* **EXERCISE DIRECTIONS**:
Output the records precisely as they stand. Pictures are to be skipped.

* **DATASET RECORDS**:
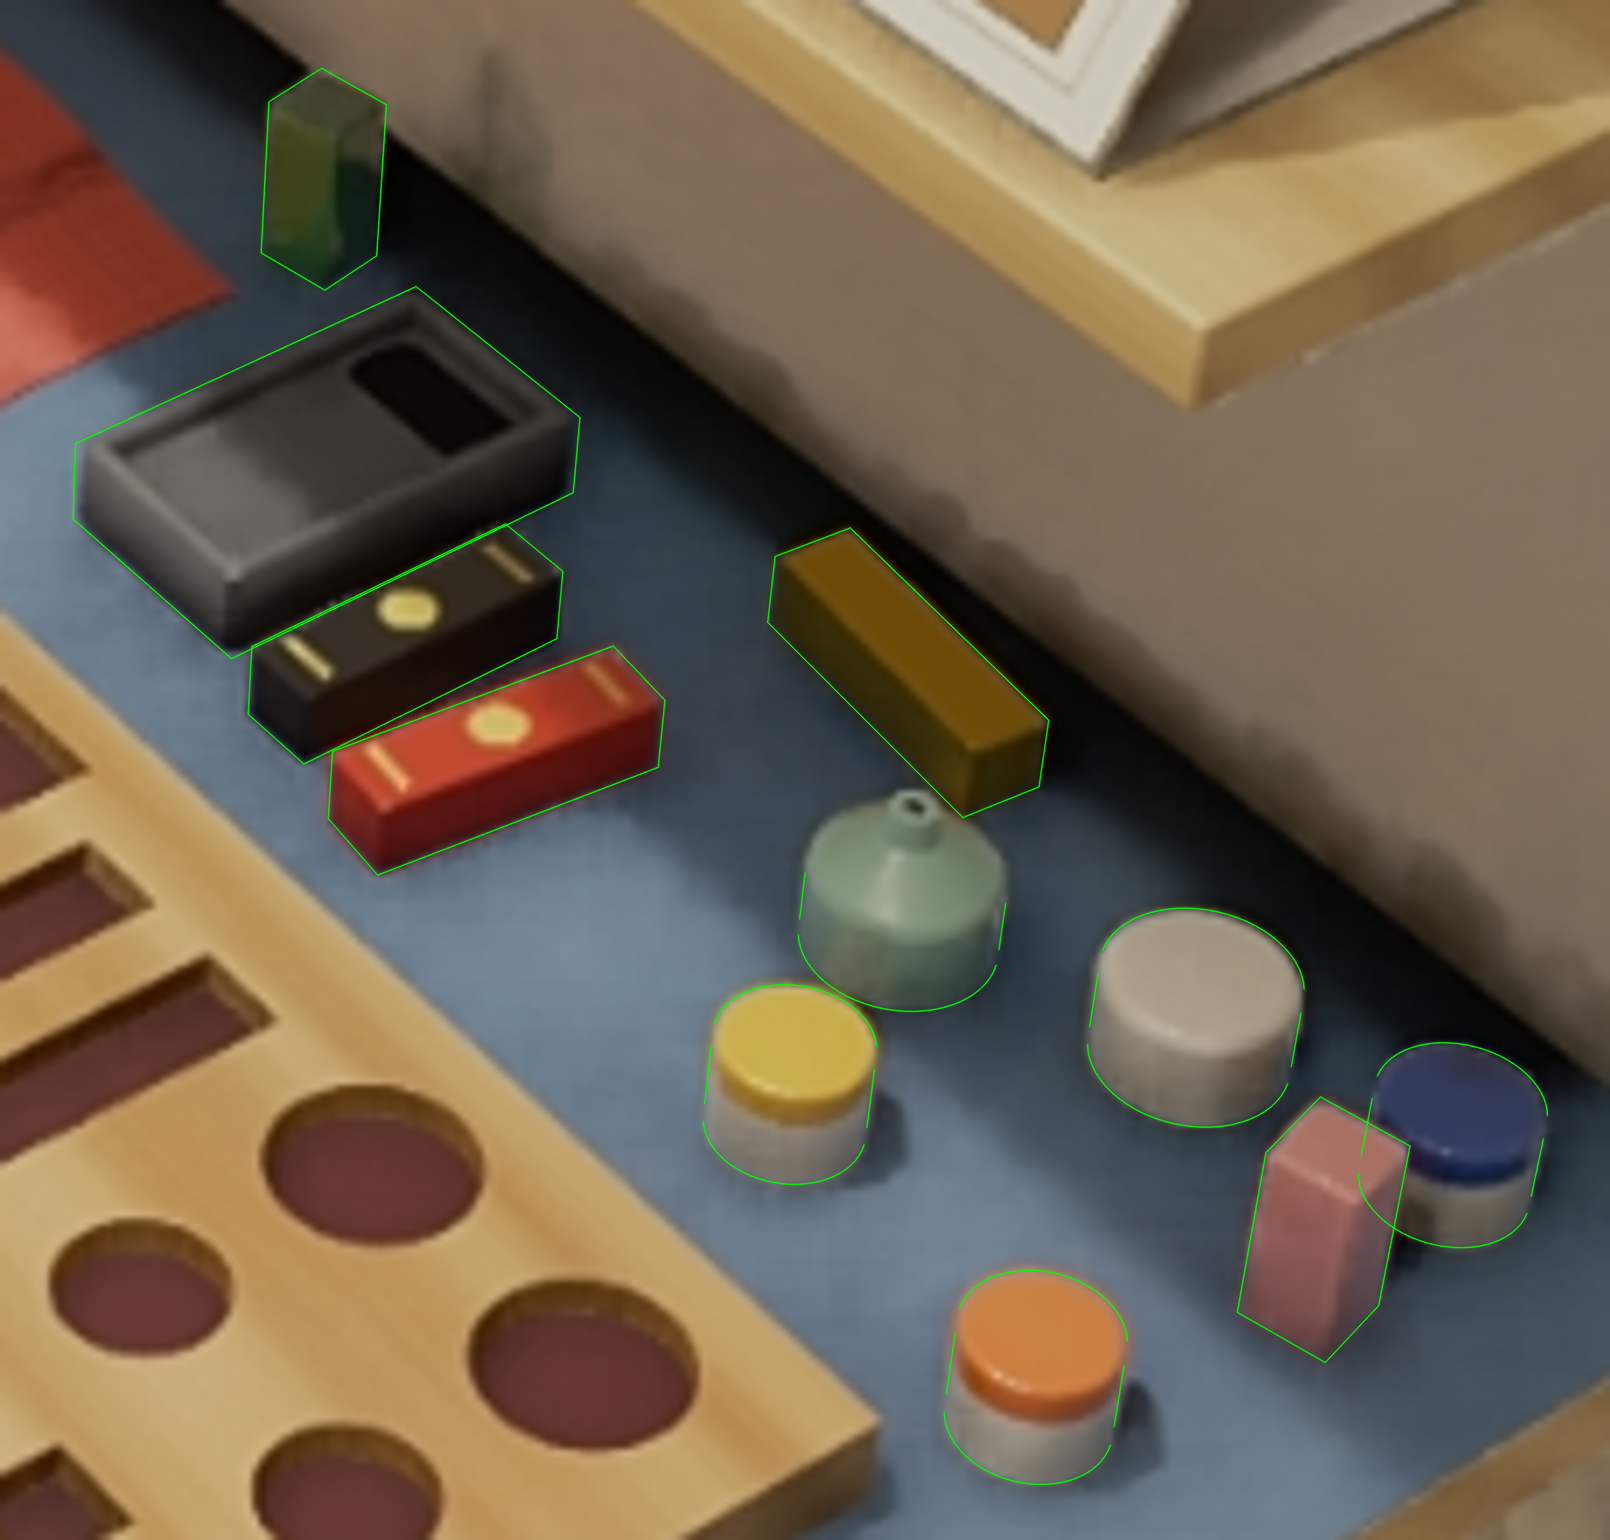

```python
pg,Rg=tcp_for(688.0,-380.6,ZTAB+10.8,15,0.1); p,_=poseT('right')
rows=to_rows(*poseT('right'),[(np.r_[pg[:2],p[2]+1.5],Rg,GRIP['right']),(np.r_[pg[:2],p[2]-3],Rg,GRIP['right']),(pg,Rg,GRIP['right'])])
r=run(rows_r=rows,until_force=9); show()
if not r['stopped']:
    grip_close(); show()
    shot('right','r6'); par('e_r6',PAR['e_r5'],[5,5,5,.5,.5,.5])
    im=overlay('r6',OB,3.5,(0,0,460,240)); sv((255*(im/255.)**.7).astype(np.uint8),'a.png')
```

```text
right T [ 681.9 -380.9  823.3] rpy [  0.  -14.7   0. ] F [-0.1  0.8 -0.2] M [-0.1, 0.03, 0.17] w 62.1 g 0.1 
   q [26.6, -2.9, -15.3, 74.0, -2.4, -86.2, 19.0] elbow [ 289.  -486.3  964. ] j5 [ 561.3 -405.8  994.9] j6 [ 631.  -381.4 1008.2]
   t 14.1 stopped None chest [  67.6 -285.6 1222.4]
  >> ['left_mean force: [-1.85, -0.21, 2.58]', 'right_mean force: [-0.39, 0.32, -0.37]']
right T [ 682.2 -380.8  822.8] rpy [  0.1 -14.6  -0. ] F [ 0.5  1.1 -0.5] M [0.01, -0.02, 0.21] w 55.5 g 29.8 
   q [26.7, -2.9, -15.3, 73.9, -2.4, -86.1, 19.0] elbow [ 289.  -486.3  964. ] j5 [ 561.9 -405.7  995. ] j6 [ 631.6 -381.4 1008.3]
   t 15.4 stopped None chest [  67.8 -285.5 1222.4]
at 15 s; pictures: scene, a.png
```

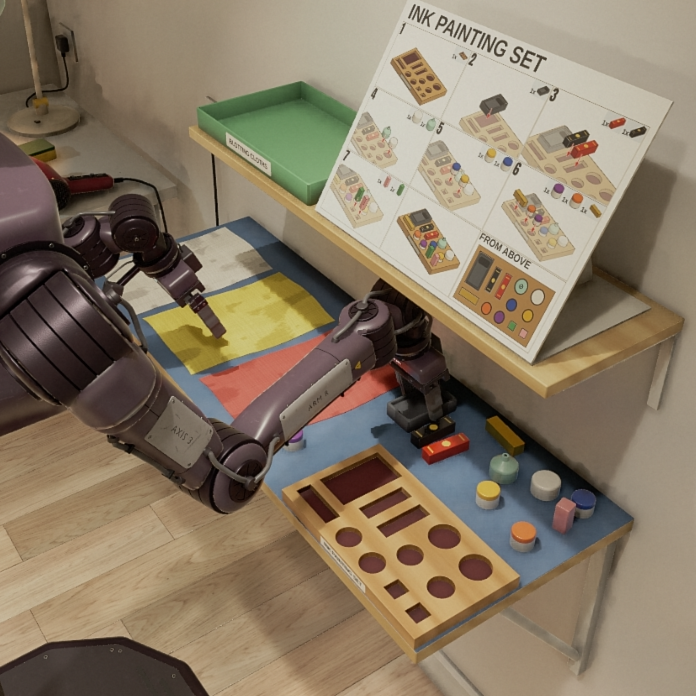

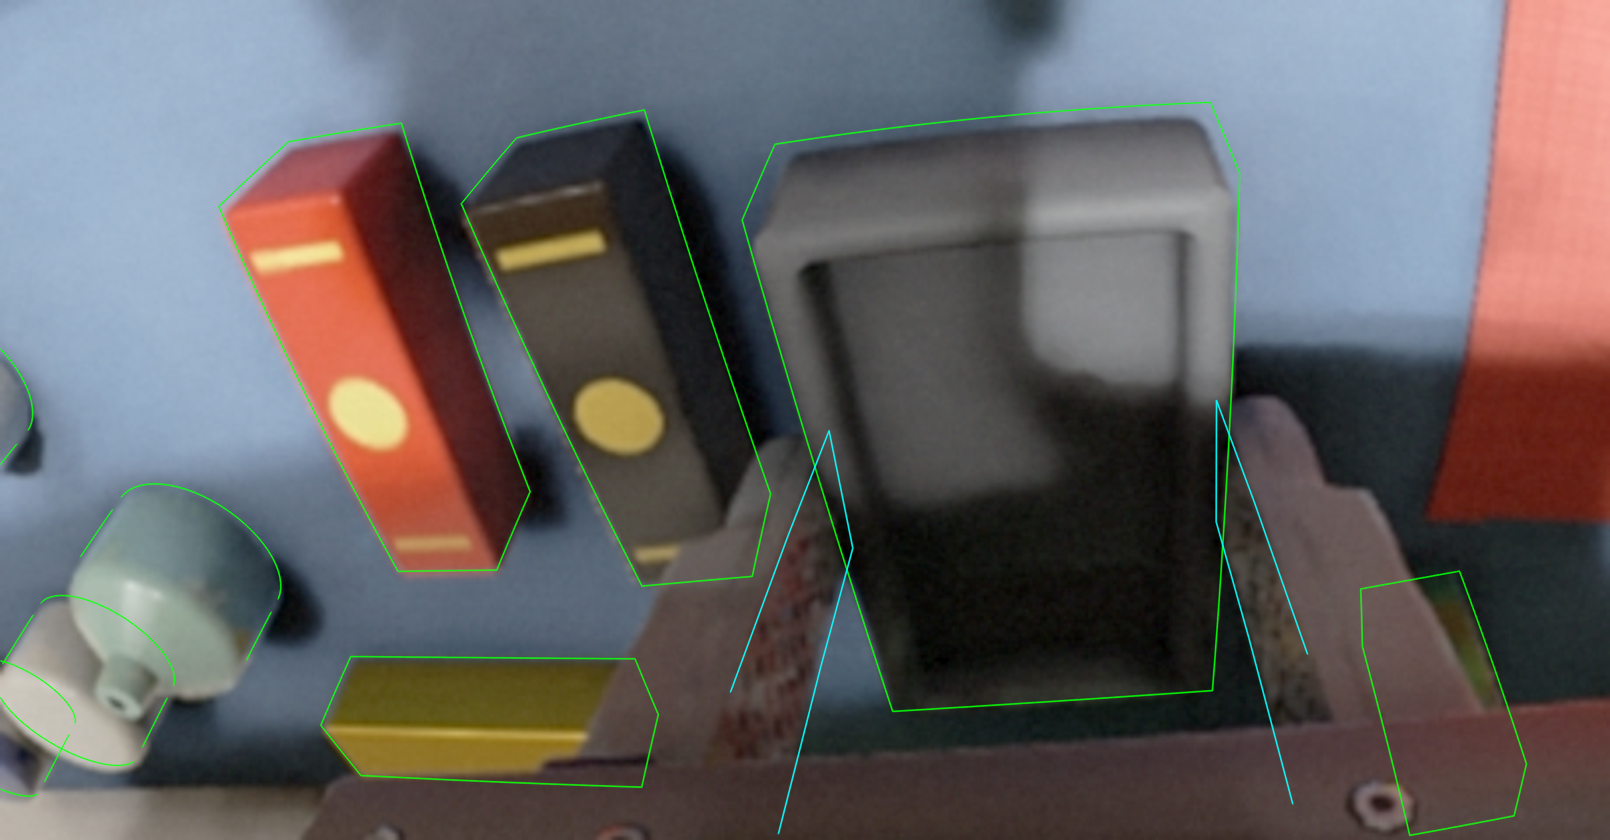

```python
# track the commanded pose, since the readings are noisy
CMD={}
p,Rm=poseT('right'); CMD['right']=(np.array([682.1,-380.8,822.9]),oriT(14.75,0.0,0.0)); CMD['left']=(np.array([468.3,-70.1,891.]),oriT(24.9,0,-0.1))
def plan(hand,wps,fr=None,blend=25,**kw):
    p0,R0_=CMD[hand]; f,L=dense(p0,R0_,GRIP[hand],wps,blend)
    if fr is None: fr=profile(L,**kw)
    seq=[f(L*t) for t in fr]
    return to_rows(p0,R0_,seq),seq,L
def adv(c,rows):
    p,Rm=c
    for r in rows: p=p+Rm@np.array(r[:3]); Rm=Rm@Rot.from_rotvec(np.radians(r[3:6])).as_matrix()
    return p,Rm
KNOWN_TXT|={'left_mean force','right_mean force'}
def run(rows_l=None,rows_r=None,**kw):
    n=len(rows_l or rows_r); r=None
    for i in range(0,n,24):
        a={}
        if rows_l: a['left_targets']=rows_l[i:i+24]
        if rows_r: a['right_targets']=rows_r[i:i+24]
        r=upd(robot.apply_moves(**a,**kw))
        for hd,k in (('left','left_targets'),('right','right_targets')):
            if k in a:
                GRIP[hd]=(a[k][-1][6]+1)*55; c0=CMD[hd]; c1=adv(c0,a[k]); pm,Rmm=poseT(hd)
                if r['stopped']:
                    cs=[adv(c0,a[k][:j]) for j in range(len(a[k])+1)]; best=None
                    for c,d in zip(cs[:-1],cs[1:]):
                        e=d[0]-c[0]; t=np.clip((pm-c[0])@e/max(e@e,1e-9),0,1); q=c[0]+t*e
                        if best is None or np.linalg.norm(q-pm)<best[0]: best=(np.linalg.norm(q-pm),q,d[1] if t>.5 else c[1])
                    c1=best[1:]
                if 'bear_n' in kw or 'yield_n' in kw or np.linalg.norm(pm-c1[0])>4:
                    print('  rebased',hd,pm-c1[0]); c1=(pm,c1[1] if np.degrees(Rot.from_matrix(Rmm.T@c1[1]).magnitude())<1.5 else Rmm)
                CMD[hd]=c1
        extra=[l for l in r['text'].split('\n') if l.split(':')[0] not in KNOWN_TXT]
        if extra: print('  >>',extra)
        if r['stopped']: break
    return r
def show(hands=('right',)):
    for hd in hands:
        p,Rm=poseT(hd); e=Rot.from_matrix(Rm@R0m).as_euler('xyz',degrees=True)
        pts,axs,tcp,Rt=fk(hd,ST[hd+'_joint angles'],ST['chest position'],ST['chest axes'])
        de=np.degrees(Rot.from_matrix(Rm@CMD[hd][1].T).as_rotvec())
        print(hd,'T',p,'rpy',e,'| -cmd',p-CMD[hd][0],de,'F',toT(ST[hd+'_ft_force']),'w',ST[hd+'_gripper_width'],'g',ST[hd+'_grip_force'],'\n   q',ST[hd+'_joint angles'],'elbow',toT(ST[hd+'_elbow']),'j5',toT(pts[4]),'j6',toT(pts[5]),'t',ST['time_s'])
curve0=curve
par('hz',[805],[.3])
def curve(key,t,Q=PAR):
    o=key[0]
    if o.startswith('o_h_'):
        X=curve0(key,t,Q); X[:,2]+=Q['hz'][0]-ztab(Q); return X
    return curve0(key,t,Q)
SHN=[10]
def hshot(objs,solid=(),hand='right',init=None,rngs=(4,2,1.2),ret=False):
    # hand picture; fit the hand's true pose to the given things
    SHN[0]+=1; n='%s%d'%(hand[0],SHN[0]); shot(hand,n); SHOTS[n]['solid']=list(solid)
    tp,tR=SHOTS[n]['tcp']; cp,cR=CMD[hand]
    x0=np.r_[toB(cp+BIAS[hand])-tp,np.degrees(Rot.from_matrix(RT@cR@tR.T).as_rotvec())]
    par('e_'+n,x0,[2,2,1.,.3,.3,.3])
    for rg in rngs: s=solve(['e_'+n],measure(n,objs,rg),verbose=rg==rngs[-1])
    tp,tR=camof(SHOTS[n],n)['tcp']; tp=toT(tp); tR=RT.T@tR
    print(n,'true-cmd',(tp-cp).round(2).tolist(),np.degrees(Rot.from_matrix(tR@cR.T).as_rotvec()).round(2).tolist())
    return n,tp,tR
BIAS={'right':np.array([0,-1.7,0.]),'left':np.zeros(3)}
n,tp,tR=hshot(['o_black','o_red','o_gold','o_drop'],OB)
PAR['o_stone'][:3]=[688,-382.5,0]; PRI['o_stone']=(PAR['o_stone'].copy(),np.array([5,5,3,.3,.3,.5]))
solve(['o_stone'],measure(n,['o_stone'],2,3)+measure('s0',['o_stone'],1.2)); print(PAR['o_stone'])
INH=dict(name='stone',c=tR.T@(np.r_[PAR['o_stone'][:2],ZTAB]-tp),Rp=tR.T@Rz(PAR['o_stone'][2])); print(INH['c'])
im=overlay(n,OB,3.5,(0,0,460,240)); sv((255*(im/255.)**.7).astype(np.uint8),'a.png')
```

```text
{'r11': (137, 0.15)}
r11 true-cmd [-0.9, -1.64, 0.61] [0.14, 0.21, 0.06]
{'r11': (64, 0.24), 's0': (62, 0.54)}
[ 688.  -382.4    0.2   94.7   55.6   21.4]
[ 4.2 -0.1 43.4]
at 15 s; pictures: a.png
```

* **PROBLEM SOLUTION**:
```python
pg,Rg=tcp_for(688.0,-380.6,ZTAB+10.8,15,0.1); p,_=poseT('right')
rows=to_rows(*poseT('right'),[(np.r_[pg[:2],p[2]+1.5],Rg,GRIP['right']),(np.r_[pg[:2],p[2]-3],Rg,GRIP['right']),(pg,Rg,GRIP['right'])])
r=run(rows_r=rows,until_force=9); show()
if not r['stopped']:
    grip_close(); show()
    shot('right','r6'); par('e_r6',PAR['e_r5'],[5,5,5,.5,.5,.5])
    im=overlay('r6',OB,3.5,(0,0,460,240)); sv((255*(im/255.)**.7).astype(np.uint8),'a.png')
```

```text
right T [ 681.9 -380.9  823.3] rpy [  0.  -14.7   0. ] F [-0.1  0.8 -0.2] M [-0.1, 0.03, 0.17] w 62.1 g 0.1 
   q [26.6, -2.9, -15.3, 74.0, -2.4, -86.2, 19.0] elbow [ 289.  -486.3  964. ] j5 [ 561.3 -405.8  994.9] j6 [ 631.  -381.4 1008.2]
   t 14.1 stopped None chest [  67.6 -285.6 1222.4]
  >> ['left_mean force: [-1.85, -0.21, 2.58]', 'right_mean force: [-0.39, 0.32, -0.37]']
right T [ 682.2 -380.8  822.8] rpy [  0.1 -14.6  -0. ] F [ 0.5  1.1 -0.5] M [0.01, -0.02, 0.21] w 55.5 g 29.8 
   q [26.7, -2.9, -15.3, 73.9, -2.4, -86.1, 19.0] elbow [ 289.  -486.3  964. ] j5 [ 561.9 -405.7  995. ] j6 [ 631.6 -381.4 1008.3]
   t 15.4 stopped None chest [  67.8 -285.5 1222.4]
at 15 s; pictures: scene, a.png
```



```python
# track the commanded pose, since the readings are noisy
CMD={}
p,Rm=poseT('right'); CMD['right']=(np.array([682.1,-380.8,822.9]),oriT(14.75,0.0,0.0)); CMD['left']=(np.array([468.3,-70.1,891.]),oriT(24.9,0,-0.1))
def plan(hand,wps,fr=None,blend=25,**kw):
    p0,R0_=CMD[hand]; f,L=dense(p0,R0_,GRIP[hand],wps,blend)
    if fr is None: fr=profile(L,**kw)
    seq=[f(L*t) for t in fr]
    return to_rows(p0,R0_,seq),seq,L
def adv(c,rows):
    p,Rm=c
    for r in rows: p=p+Rm@np.array(r[:3]); Rm=Rm@Rot.from_rotvec(np.radians(r[3:6])).as_matrix()
    return p,Rm
KNOWN_TXT|={'left_mean force','right_mean force'}
def run(rows_l=None,rows_r=None,**kw):
    n=len(rows_l or rows_r); r=None
    for i in range(0,n,24):
        a={}
        if rows_l: a['left_targets']=rows_l[i:i+24]
        if rows_r: a['right_targets']=rows_r[i:i+24]
        r=upd(robot.apply_moves(**a,**kw))
        for hd,k in (('left','left_targets'),('right','right_targets')):
            if k in a:
                GRIP[hd]=(a[k][-1][6]+1)*55; c0=CMD[hd]; c1=adv(c0,a[k]); pm,Rmm=poseT(hd)
                if r['stopped']:
                    cs=[adv(c0,a[k][:j]) for j in range(len(a[k])+1)]; best=None
                    for c,d in zip(cs[:-1],cs[1:]):
                        e=d[0]-c[0]; t=np.clip((pm-c[0])@e/max(e@e,1e-9),0,1); q=c[0]+t*e
                        if best is None or np.linalg.norm(q-pm)<best[0]: best=(np.linalg.norm(q-pm),q,d[1] if t>.5 else c[1])
                    c1=best[1:]
                if 'bear_n' in kw or 'yield_n' in kw or np.linalg.norm(pm-c1[0])>4:
                    print('  rebased',hd,pm-c1[0]); c1=(pm,c1[1] if np.degrees(Rot.from_matrix(Rmm.T@c1[1]).magnitude())<1.5 else Rmm)
                CMD[hd]=c1
        extra=[l for l in r['text'].split('\n') if l.split(':')[0] not in KNOWN_TXT]
        if extra: print('  >>',extra)
        if r['stopped']: break
    return r
def show(hands=('right',)):
    for hd in hands:
        p,Rm=poseT(hd); e=Rot.from_matrix(Rm@R0m).as_euler('xyz',degrees=True)
        pts,axs,tcp,Rt=fk(hd,ST[hd+'_joint angles'],ST['chest position'],ST['chest axes'])
        de=np.degrees(Rot.from_matrix(Rm@CMD[hd][1].T).as_rotvec())
        print(hd,'T',p,'rpy',e,'| -cmd',p-CMD[hd][0],de,'F',toT(ST[hd+'_ft_force']),'w',ST[hd+'_gripper_width'],'g',ST[hd+'_grip_force'],'\n   q',ST[hd+'_joint angles'],'elbow',toT(ST[hd+'_elbow']),'j5',toT(pts[4]),'j6',toT(pts[5]),'t',ST['time_s'])
curve0=curve
par('hz',[805],[.3])
def curve(key,t,Q=PAR):
    o=key[0]
    if o.startswith('o_h_'):
        X=curve0(key,t,Q); X[:,2]+=Q['hz'][0]-ztab(Q); return X
    return curve0(key,t,Q)
SHN=[10]
def hshot(objs,solid=(),hand='right',init=None,rngs=(4,2,1.2),ret=False):
    # hand picture; fit the hand's true pose to the given things
    SHN[0]+=1; n='%s%d'%(hand[0],SHN[0]); shot(hand,n); SHOTS[n]['solid']=list(solid)
    tp,tR=SHOTS[n]['tcp']; cp,cR=CMD[hand]
    x0=np.r_[toB(cp+BIAS[hand])-tp,np.degrees(Rot.from_matrix(RT@cR@tR.T).as_rotvec())]
    par('e_'+n,x0,[2,2,1.,.3,.3,.3])
    for rg in rngs: s=solve(['e_'+n],measure(n,objs,rg),verbose=rg==rngs[-1])
    tp,tR=camof(SHOTS[n],n)['tcp']; tp=toT(tp); tR=RT.T@tR
    print(n,'true-cmd',(tp-cp).round(2).tolist(),np.degrees(Rot.from_matrix(tR@cR.T).as_rotvec()).round(2).tolist())
    return n,tp,tR
BIAS={'right':np.array([0,-1.7,0.]),'left':np.zeros(3)}
n,tp,tR=hshot(['o_black','o_red','o_gold','o_drop'],OB)
PAR['o_stone'][:3]=[688,-382.5,0]; PRI['o_stone']=(PAR['o_stone'].copy(),np.array([5,5,3,.3,.3,.5]))
solve(['o_stone'],measure(n,['o_stone'],2,3)+measure('s0',['o_stone'],1.2)); print(PAR['o_stone'])
INH=dict(name='stone',c=tR.T@(np.r_[PAR['o_stone'][:2],ZTAB]-tp),Rp=tR.T@Rz(PAR['o_stone'][2])); print(INH['c'])
im=overlay(n,OB,3.5,(0,0,460,240)); sv((255*(im/255.)**.7).astype(np.uint8),'a.png')
```

```text
{'r11': (137, 0.15)}
r11 true-cmd [-0.9, -1.64, 0.61] [0.14, 0.21, 0.06]
{'r11': (64, 0.24), 's0': (62, 0.54)}
[ 688.  -382.4    0.2   94.7   55.6   21.4]
[ 4.2 -0.1 43.4]
at 15 s; pictures: a.png
```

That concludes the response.